Зашевелились, задвигались, повернулись глазами к дороге. Из леса по наезженной трассе выкатила машина. За ней другая, третья. Приближались, вращая полосатые конусы, в которых ворочался свежий бетон. Им открыли пространство, они подкатывали, осторожно выруливали, вращая стальными квашнями. Пятились к краю площадки, опуская закупоренное сопло.
— Еще, еще! — махали шоферу, подводя его бережно к кромке. — Да не бойся? Не упадешь! Поддержим!.. Стоп, хорошо! — Бетонщики в нетерпении крутили касками.
Янпольский подошел к Пушкареву:
— Петр Константинович, прикажете начинать?
— Начинайте…
— Погоди! — крикнул здоровенный, с рыжими колючими баками, в грубовязаном свитере и железистой робе бетонщик. — На счастье!
Выхватил из кармана горсть монет, брызнул ими вниз.
— Ага, на счастье! — отозвался другой. Стал шарить в карманах, ничего не нашел, кроме оторванной пуговицы от военного бушлата. Кинул ее в котлован.
Янпольский, улыбаясь, хлопал себя по бокам. Выдернул из манжета посеребренную, с камушком запонку, кинул ее:
— На счастье!
Гречишкина засмеялась. Выхватила гребешок — метнула вниз. И все, кто ни был, подходили и сыпали в яму, засевали ее, как сеятели. А потом отступили.
— Давай!
Громче заработал мотор. Горячая, сплошная, тяжкая гуща, хлюпая, потекла, заливая дно, сочно, густо. И ее ровняли и правили, окунали вибраторы, и одно за другим началось грохотанье, сотрясавшее плечи и лица могучих с расставленными ногами людей, погружавших в бетон свои силы.

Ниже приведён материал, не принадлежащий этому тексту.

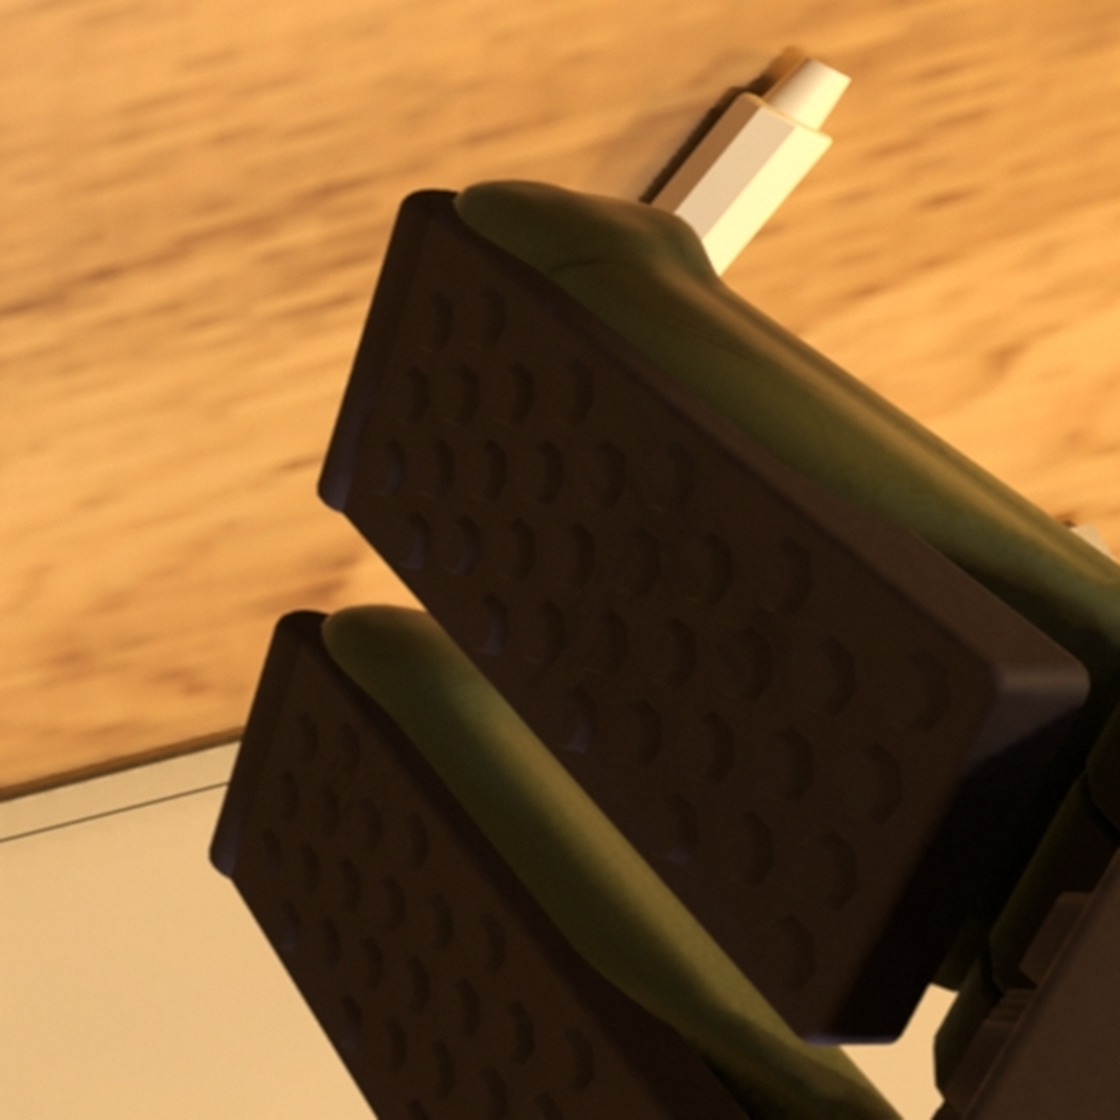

Пушкарев смотрел на их яростное движение. Ему казалось: у них под руками из бетонного варева медленно, набирая рост, прорастают кинутые сюда семена. Земля, вскормленная трудами и потом, любовями, упованиями, болями, начинала творить урожай.
«Сеем, сеем друг в друга свою боль, свою веру, любовь, и когда-нибудь, через все ожидания, каждый снимет свой урожай…»
Земля клокотала, кипела. В ней шло созревание, творение. Всплывали и лопались пузыри. Разрывались земные крепи, и из них, одетые звоном, в осыпях сварки, вздымались железные башни, качались, мерцали огнем. Громады заводов и ТЭЦ вставали в лесах, окутанные дымом и паром, подымали бетонные головы, пялили в небо глазища, рассыпали по окрестной тайге серебристые ворохи мачт. Пушкарев своей силой и волей, измученным любящим духом, своей верой взывал, выкликал из варева льдов и туманов, вековечных топей и мглы. И на зов его шли корабли, рассылая по могучей воде вой далеких гудков, мчались по рельсам составы, летели в небесах самолеты. И он сам, огромный, стальной, в электрических вспышках, но любящий, живой и дышащий, царил над землей.